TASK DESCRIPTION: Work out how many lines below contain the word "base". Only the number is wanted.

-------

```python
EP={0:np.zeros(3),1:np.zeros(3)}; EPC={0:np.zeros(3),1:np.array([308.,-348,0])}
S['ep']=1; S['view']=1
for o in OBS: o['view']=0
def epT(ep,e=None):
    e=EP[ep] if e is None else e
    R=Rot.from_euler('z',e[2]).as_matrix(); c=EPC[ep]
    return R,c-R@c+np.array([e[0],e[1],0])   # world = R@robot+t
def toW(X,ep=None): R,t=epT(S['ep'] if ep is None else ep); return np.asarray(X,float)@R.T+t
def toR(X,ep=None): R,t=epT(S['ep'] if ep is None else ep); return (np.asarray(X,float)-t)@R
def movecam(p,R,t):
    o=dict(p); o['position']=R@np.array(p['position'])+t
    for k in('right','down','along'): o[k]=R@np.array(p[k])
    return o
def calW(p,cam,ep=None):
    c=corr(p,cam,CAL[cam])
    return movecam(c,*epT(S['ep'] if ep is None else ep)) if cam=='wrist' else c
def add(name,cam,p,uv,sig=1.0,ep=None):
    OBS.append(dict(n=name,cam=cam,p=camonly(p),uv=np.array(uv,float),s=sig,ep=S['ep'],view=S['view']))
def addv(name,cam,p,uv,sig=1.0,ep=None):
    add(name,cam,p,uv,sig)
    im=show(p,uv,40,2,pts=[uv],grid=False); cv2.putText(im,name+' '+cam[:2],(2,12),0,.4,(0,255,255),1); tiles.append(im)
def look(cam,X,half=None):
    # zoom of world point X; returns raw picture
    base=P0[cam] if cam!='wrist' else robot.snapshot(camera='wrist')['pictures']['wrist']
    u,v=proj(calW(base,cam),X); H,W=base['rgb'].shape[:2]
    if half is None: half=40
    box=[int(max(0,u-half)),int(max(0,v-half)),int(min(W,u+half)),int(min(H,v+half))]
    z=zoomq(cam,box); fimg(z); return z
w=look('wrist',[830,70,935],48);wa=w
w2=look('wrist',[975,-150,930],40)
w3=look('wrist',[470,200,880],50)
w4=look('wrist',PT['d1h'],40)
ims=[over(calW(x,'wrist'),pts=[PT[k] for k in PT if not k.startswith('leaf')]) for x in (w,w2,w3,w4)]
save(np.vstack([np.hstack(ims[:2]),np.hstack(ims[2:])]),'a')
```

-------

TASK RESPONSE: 2